В одном из залов этого, весьма в прошлом богатого дома я нашел зеркало. Думаю, раньше под тогда еще не провалившимся куполом находился гарем. Потом лианы почти полностью заплели фривольные мозаики, роскошь давно ушла отсюда, и лишь плесневело морщились шелковые драпировки на стенах. А в углу стояло медное зеркало.

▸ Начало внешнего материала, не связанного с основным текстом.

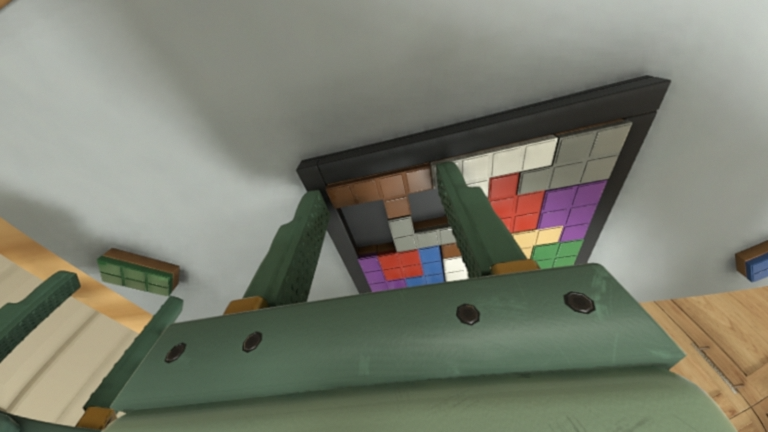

Я осмотрел, надо отметить, весьма критически, свое желто-коричневое отражение, употребил разлезающийся на глазах шелк для протирания пыльной поверхности, даже подмигнул себе. Есть у меня такая дурная привычка — относиться к своим отражениям, как к живым существам. Хотя, почему дурная — вы вот уверены, что когда вы отворачиваетесь, ваше отражение не корчит вам рожи за спиной? Я нет. И кончим на этом, препираться я здесь не собираюсь. Я подмигнул самому себе, и точка. И даже поздоровался.
— Ваше Бывшее Величество, Самодержец, Безумец и Вор, как себя чувствуете?
Пальцы легли на набрякшие веки, потянули их к вискам, придавая мне сходство с Цином. Патина точно легла на сетку лопнувших кровеносных сосудов на отражении носа — почти один в один. И я подивился повторяемости природы, и ответил самому себе:
— Не забывайте, милейший, вы еще и Актер. И многому научились.
Да, это так. Ладони мои взопрели, голова разболелась, как перед дождем, хотя до оного было еще два с половиной месяца, хватающих ртом раскаленный воздух; закололо подмышкой, но спустя полчаса (всего полчаса!) я заметил улучшение. Явное и не поддающееся сомнению.
Этому фокусу меня научил один актер из нашей труппы. В целом — ничего сложного в нем нет, и только спустя годы я понял, что легким этот фокус является лишь для тех, у кого есть магические способности. Вот у меня они есть, хоть я в магию до сих пор не очень то верю; и у моего напарника они были. И 'натренированность лицевых мышц', как он объяснял это чудо, тут ни при чем. Менялось не только лицо, но и руки, и вообще тело. Но я отвлекся. Вы помните — я же стою перед зеркалом и корчу рожи; так вот, вернемся ко мне, тогдашнему.